Federal officials used dental records to identify the remains in November, Alameda County sheriff's Sgt. Patricia Wilson, an investigator in the coroner's division, told the Marin Independent-Journal.

No cause of death was determined, Wilson said, and Martinsson's remains were cremated and will be sent to her family in Uddevalla, a Swedish town about 50 miles from the Norwegian border.

It wasn't immediately clear why the information was released now instead of last year when the remains were identified.

Martinsson disappeared after going to a store in the Volkswagen Rabbit she borrowed from the family she was living with.

Ten days later, a 31-year-old convicted rapist was found with the car in Oklahoma. The man, Henry Coleman of Los Angeles, was wanted on a robbery warrant out of California. He was convicted of auto theft and sentenced to five years in prison, but was never charged with Martinsson's death.

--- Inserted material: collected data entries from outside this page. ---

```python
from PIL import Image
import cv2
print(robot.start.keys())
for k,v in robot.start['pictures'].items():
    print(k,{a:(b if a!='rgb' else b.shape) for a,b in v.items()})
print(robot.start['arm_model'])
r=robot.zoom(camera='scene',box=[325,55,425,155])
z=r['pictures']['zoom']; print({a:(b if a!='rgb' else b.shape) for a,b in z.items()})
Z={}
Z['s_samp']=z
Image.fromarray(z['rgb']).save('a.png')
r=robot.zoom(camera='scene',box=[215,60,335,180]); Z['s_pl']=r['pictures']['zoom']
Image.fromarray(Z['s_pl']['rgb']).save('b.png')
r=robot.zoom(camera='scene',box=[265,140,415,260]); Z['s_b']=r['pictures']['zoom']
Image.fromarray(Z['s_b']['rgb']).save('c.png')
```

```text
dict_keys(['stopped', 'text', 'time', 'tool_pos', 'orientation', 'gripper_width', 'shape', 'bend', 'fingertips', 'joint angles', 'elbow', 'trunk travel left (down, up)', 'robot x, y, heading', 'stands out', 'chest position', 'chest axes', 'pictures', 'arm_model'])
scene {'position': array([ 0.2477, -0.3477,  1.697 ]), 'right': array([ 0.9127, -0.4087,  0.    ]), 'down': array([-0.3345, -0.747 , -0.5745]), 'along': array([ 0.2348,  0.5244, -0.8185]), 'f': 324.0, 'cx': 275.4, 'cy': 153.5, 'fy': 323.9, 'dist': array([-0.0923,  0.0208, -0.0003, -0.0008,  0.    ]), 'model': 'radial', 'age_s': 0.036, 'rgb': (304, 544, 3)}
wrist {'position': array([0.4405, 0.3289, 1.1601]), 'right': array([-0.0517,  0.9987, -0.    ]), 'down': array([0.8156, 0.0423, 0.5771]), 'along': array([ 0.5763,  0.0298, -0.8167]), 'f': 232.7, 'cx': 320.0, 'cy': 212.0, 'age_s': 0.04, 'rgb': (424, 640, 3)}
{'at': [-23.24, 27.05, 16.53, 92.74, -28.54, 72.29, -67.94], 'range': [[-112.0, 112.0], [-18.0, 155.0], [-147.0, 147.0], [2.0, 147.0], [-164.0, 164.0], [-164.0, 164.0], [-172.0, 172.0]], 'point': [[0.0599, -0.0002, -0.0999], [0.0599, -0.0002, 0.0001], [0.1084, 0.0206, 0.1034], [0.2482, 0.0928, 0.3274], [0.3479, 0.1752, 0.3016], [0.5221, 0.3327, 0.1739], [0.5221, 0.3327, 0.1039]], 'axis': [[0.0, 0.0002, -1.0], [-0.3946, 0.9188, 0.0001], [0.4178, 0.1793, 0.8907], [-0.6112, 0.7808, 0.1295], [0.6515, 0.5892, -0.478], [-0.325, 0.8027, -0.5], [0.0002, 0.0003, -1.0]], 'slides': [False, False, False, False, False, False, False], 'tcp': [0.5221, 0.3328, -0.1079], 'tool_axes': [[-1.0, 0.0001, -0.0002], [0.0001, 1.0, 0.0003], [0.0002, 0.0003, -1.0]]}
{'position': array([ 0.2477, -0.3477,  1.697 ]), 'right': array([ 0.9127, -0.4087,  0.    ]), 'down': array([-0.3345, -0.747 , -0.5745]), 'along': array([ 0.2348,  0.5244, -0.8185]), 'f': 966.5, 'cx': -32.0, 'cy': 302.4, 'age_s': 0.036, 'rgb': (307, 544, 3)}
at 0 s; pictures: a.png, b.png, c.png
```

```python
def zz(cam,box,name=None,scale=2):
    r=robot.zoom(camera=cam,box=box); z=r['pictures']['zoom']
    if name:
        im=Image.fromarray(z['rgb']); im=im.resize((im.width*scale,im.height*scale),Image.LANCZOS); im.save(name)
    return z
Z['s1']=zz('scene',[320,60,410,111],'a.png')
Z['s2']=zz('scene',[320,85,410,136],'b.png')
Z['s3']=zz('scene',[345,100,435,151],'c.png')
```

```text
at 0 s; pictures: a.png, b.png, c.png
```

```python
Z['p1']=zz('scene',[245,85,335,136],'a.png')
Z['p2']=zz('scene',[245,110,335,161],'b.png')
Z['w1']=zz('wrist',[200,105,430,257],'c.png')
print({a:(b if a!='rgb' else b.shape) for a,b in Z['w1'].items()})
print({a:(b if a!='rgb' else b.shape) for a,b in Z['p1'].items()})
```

Coleman told investigators he had bought the car from a man he met at a bar in San Francisco.

Montana
Court hears case for preserving judge's emails

BILLINGS, Mont. (AP) - A federal judge heard arguments Tuesday over whether a court order is needed to preserve hundreds of racist and inappropriate emails sent by Montana's former chief U.S. District Court judge.

Attorneys for the judiciary want U.S. District Judge Yvonne Gonzalez Rogers in Oakland, California, to reconsider her March order to preserve the emails of former Judge Richard Cebull.

They've argued the order could harm future judicial misconduct investigations by making witnesses reluctant to participate. They say the emails would be retained regardless of Rogers' order, under the policies of the 9th U.S. Circuit Court of Appeals.

Cebull stepped down in 2013 after revelations he'd forwarded a racist email involving President Barack Obama. A group of American Indians want the emails preserved for potential challenges to Cebull's past rulings.

Wisconsin
Defense says adult charges unwarranted

WAUKESHA, Wis. (AP) - Attorneys for one of two Wisconsin girls charged in adult court with trying to kill a friend to please a fictional horror character will argue her case belongs in juvenile court.

Lawyers for the 13-year-old girl will argue in court Tuesday that the law requiring adult charges for attempted first-degree intentional homicide is unconstitutional. That girl and a 12-year-old friend are accused of stabbing Payton Leutner in a Waukesha park last May to please Slender Man, a character they believed could kill them or their families. The 12-year-old victim survived 19 stab wounds.

State law requires children as young as 10 to be charged as adults for certain serious crimes. The defendants can try to have their cases moved to juvenile court where a sentence would not be as severe.